Coping with semiconductor obsolescence

2022-10-13 3 min read

Semiconductors have made national headlines in the past two years. The COVID-19 pandemic and its domino effect on global supply chains have caused shortages that impacted a multitude of industries. At the same time, frequent mergers and acquisitions of semiconductor manufacturers have worsened one of the industry’s biggest problems — obsolescence.

Semiconductor shortages are impacting consumers’ ability to purchase not only the latest mobile and computer tech, but also automobiles, white goods, and even LED lights. However, despite their importance in the production of everyday items, obsolescence is still becoming a growing issue for semiconductors. 

The increasing pace of obsolescence

In 1970, the typical lifecycle of a semiconductor was expected to be about 30 years. By 2014, this was reduced to ten years — a 60 per cent reduction in less than 50 years. This isn’t a huge problem for consumer electronics, with new smartphones and laptops being released every six months or so. 

However, the shorter life cycle of components can pose a significant challenge for industrial machinery that is expected to last for decades. In particular, highly-regulated fields such as automotive, aerospace, defense and medical device manufacturing are strongly impacted by fast semiconductor obsolescence. In these sectors, using a different component than the one specified in the original design can lead to extensive and time-consuming testing and verification procedures.  

But why are semiconductors becoming obsolete faster than in the past? Partly, this is due to the natural pace of technological progress, which leads semiconductor manufacturers to phase out older models to make space for more efficient and cost-effective alternatives.
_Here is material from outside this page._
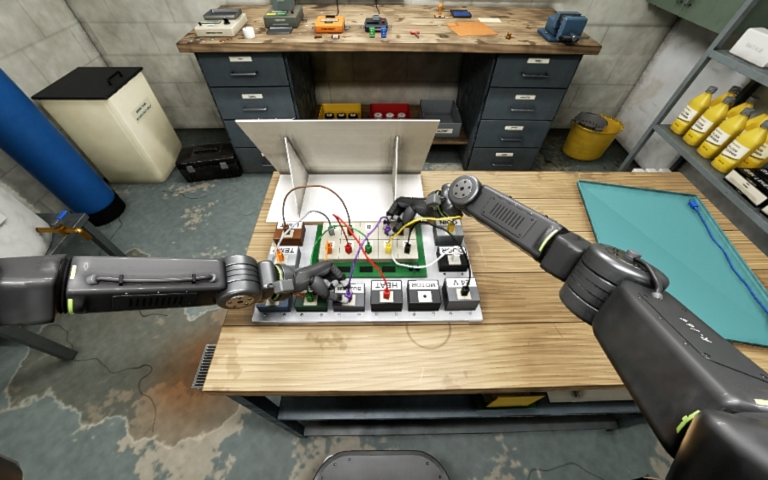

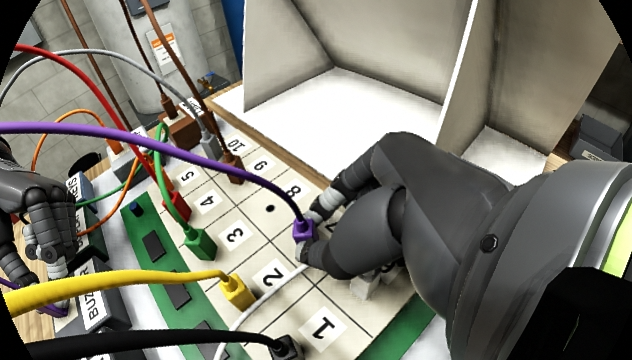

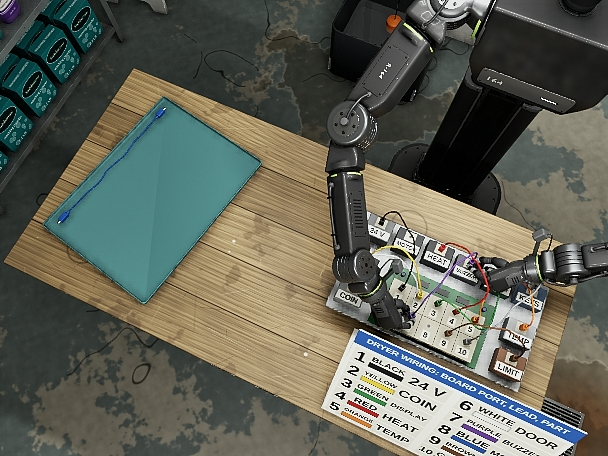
Also, older models are normally embedded in legacy devices, which can depreciate so much that continuous support by the original equipment manufacturer (OEM) is not convenient.

However, since the start of the COVID-19 pandemic, another phenomenon has contributed to the fast pace of semiconductor obsolescence — a big round of suppliers’ mergers and acquisitions. For example, in 2021, Chinese-owned Nexperia acquired NWF, the UK’s largest chip plant. In the same year, Renesas acquired Dialog Semiconductor, almost simultaneously to ADI acquiring Maxim Integrated. 

When this happens, the purchasing company may decide to streamline the product portfolio of the company it acquired, phasing out semiconductors that are less in demand to prioritize the manufacturing of newer models. This trend further increases the volatility of the already fragile semiconductor supply chain.

How to cope?

When a product reaches its end of life (EOL), OEMs issue a last time buy (LTB) notice. This usually gives manufacturers between six and twelve months to buy and stockpile components before they are discontinued. However, LTB typically does not guarantee that all manufacturers using that device will be able to place and receive an order in time. So, what can be done?

First of all, keeping up-to-date with industry changes, mergers and acquisitions can help manufacturers predict which components are more likely to be discontinued. To help with that, EU Automation regularly announces when popular components are reaching their EOL, both in a newsletter and on social media.

It’s also imperative that manufacturers are aware of the obsolescence risk of semiconductors that are embedded in mission-critical equipment, and that they track the life stage and health condition of such machinery with an adequate predictive maintenance program. This will allow them to spot potential failures before they cause irreparable damage, and to order hard-to-find spare parts before anyone else. A trustworthy supplier that specializes in obsolete spare parts can also be a great resource and can help manufacturers source quality spare parts from a global network of qualified partners. 

These strategies will not prevent semiconductors from becoming obsolete, but they might help offset the negative repercussions of obsolescence on business’ bottom lines.